Of course something might be done by advertising, as the autumn season was coming on; and Mrs. Wilding, who was left in charge, was said to be an excellent cook.
Ken turned to me.
"I don't see why we shouldn't go there ourselves, as it is standing vacant. For a few weeks at any rate, until a tenant offers. What would you say to the plan? It would give us the opportunity of looking round."
I caught at the idea.
"I shall like it of all things," I exclaimed. "And you can settle everything else from there."
It struck me Mr. Bayliss looked relieved.
"Yes, you would do well to go, Mr. Campbell," he said. "You will understand better about the property after seeing over it, and consulting with the factor. I think I told you the Chapel House cannot be alienated so long as Mrs. Wilding lives. You are bound to keep it up to afford a home for her, though she works there as a servant. The Will provides for that, as well as for the annuity charge of which I spoke."
A curious provision this, if you come to think of it; and it will be an odd position for us—for me— with a servant in the house over whom I can have no authority, as it is her home by as clear a right as it will be my own. I cannot bid her go, however much she may transgress. But I said nothing of this to Ken, for I did not want to make difficulty; and if it is true we cannot let the Grange, it will be cheaper to live in it ourselves than to pay rent elsewhere. Then the query came up, why could not the Grange be let?—this after we had left Mr. Bayliss, and were discussing the matter between ourselves.
"Do you think it can be haunted?" I suggested, but Ken laughed aloud in scorn of the idea.
"What are you fancying about it, Maggie? It isn't an ancestral castle, hundreds of years old, but just an ugly modern house, without a scrap of romance. Ghost, indeed! It's too far from a station, or up and down too many hills on a bad road. Those are the reasons that keep houses vacant, not humbug about ghosts."
II
Ken was right in part of his description. Mirk Muir was a long way out from R--, and on a hilly road; and the Grange certainly was an ugly house. Indeed it could hardly have been plainer, or presented a more dismal exterior, than it did when we turned in through the open gate, one wet cloudy evening on the edge of dusk. The walls were faced with stucco and painted drab, the windows flat, and the slate roof dark with rain. The house itself looked square and compact as it fronted us and the gate; but to the left was a long annexe of one storey only, which appeared to be built of wood. "By George, that must be Nevill's chapel," Ken exclaimed. And then our "machine" drew up at the door.

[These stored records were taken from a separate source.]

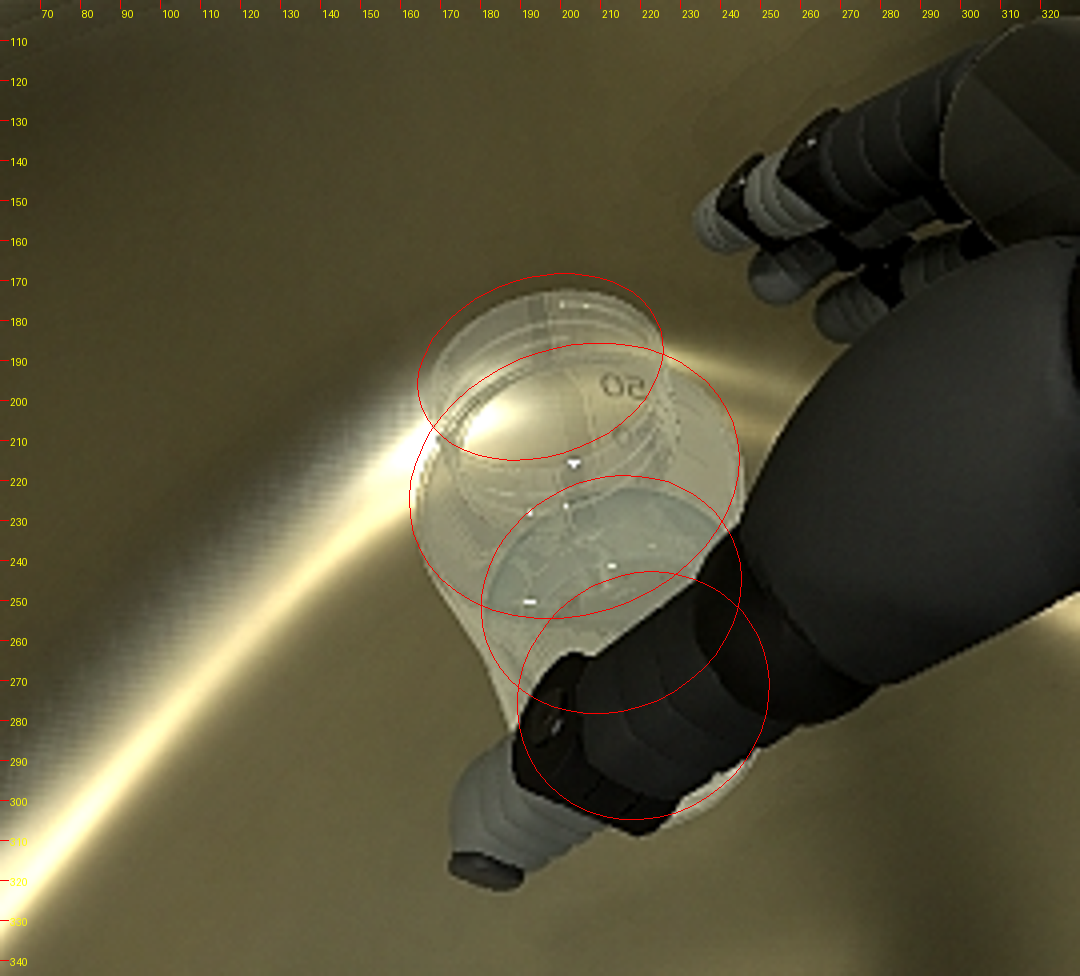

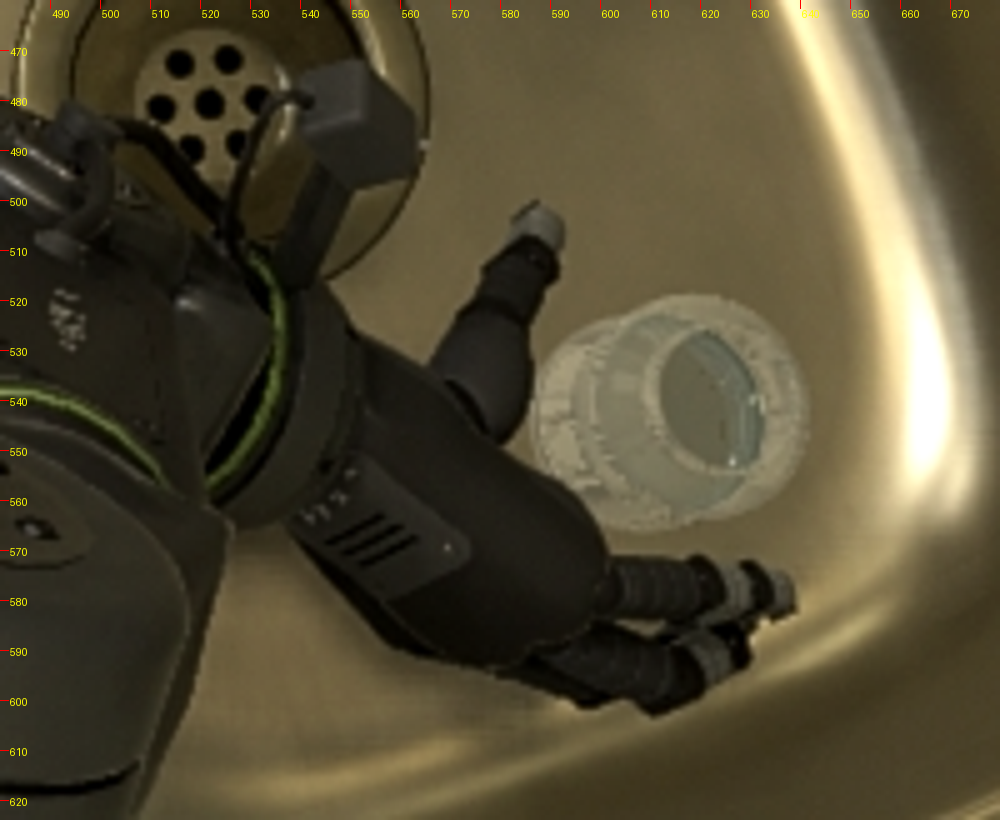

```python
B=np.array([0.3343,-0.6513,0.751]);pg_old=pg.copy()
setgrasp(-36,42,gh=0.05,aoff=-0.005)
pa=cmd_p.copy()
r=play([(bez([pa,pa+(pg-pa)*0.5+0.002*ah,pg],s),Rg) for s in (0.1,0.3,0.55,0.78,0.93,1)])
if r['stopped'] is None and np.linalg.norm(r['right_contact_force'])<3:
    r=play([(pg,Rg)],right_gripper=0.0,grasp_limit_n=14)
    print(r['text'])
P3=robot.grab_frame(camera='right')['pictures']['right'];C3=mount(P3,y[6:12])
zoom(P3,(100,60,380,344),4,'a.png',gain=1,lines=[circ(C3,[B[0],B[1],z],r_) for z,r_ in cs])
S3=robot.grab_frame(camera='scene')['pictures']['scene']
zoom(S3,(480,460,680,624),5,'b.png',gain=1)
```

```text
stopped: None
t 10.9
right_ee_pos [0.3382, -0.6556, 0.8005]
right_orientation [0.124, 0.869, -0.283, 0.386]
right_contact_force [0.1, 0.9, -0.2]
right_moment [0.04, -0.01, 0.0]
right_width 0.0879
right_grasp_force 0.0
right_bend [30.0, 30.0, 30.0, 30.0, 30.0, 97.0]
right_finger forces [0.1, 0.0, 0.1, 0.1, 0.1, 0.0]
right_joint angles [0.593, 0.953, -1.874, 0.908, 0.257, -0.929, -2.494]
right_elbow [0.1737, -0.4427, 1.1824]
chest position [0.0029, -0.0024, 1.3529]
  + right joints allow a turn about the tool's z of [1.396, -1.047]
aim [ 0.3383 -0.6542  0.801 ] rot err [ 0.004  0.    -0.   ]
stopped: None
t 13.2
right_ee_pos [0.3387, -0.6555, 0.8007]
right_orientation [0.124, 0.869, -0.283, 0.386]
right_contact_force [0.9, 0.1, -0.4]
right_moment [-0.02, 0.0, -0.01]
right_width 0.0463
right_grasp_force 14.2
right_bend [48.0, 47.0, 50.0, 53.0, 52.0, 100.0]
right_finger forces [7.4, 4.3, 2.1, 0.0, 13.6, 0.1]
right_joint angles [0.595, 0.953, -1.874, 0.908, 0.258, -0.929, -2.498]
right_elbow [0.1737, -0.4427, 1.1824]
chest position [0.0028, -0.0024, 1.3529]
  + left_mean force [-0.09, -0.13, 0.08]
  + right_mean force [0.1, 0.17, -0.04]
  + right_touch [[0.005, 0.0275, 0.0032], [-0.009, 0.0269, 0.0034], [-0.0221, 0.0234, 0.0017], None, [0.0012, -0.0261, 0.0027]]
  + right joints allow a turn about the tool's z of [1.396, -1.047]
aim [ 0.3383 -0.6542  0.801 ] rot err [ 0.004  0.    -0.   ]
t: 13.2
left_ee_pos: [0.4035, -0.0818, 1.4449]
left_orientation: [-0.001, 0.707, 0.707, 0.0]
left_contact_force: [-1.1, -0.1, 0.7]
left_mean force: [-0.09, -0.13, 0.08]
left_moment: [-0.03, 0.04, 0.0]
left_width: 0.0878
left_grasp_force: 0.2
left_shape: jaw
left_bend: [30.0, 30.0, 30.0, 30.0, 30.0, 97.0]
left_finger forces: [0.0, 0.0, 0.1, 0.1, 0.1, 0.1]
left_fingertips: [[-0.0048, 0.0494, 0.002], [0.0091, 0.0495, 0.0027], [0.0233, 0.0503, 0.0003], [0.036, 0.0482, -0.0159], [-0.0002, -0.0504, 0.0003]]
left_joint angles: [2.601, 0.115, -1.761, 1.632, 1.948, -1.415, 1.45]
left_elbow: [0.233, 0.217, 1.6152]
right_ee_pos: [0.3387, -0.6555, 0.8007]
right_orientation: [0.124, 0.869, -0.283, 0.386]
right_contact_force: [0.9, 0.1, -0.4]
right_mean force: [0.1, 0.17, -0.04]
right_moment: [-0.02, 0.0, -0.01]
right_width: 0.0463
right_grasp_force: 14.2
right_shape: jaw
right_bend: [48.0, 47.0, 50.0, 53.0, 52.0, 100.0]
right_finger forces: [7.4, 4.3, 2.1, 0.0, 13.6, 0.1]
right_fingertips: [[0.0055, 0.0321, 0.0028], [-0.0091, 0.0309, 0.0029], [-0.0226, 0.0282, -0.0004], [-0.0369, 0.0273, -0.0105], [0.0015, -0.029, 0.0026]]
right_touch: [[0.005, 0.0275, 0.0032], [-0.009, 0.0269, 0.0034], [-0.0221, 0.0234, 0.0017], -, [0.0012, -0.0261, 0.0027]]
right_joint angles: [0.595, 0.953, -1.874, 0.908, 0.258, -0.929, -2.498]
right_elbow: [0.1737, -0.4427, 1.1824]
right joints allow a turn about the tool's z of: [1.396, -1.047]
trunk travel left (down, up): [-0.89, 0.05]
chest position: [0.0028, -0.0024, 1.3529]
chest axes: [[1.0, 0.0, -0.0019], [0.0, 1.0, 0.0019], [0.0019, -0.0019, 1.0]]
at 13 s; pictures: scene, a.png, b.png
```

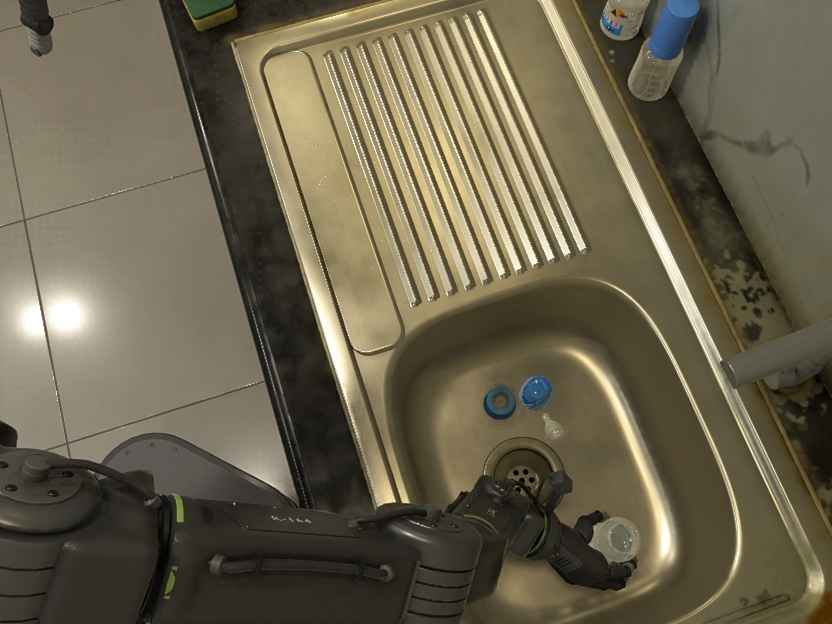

It was opened to us by Mrs. Wilding, a tall gaunt woman, with quite the saddest face I ever saw. She made me think of those people who after a great grief are said never to have smiled again. But she was quite civil, even anxiously so; hoped we should not be inconvenienced because only two rooms had been made ready, but the notice was short, and she could only get in a girl to help. The dining-room was open, and presently there would be the service of a meal; the bedroom we were to occupy looked to the front immediately above. On the morrow, any changes we desired should of course be made.
It would do very well, we told her; and while Ken directed the driver about carrying up our luggage, I turned into the dining-room and sat down. There a lamp was lighted, and the table ready spread with a white cloth; there was even the cheer of a glowing fire which smelt delightfully of peat, and which the chill of the wet evening made welcome, summer as it was.